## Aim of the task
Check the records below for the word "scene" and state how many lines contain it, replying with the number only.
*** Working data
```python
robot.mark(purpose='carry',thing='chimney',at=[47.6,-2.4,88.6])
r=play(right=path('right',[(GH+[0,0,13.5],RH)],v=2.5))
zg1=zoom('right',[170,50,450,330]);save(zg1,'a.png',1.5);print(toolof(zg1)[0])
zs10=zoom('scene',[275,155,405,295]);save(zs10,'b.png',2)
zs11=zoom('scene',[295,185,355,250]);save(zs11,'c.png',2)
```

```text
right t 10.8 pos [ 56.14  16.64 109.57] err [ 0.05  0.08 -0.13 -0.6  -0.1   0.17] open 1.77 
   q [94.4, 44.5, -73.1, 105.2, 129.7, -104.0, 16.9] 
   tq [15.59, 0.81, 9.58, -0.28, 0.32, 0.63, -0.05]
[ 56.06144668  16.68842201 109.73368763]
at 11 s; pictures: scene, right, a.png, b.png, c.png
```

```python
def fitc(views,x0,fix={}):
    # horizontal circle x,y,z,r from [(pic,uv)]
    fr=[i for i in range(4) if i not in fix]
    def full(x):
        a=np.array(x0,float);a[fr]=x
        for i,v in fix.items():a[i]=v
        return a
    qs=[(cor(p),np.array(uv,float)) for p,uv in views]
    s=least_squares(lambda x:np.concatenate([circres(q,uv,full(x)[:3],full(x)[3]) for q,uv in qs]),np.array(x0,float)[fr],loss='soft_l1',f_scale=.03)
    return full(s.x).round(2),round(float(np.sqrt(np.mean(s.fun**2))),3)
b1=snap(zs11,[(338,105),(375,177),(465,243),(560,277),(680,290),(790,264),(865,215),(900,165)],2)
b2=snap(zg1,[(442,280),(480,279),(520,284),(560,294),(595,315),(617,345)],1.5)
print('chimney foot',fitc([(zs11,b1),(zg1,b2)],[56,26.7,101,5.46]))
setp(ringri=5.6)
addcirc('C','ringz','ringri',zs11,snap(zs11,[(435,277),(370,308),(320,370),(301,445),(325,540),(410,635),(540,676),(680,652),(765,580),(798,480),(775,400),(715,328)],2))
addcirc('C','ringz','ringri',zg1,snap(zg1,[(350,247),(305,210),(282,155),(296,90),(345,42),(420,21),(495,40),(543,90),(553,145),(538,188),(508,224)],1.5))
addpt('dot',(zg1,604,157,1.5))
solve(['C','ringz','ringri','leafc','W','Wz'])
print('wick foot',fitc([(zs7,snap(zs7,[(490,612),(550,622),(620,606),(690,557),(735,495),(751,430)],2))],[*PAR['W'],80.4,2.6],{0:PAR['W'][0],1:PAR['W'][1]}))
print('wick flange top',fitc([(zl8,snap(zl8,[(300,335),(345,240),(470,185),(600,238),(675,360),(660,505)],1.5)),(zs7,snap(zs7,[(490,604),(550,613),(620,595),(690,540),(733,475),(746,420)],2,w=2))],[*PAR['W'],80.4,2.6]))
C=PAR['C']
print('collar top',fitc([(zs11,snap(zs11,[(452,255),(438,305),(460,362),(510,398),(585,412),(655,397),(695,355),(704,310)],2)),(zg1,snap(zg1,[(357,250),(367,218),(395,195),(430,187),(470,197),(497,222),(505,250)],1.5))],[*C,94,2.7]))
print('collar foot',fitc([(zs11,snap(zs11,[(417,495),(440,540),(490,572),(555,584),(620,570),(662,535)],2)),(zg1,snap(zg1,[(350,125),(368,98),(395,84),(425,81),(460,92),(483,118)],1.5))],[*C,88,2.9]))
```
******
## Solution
3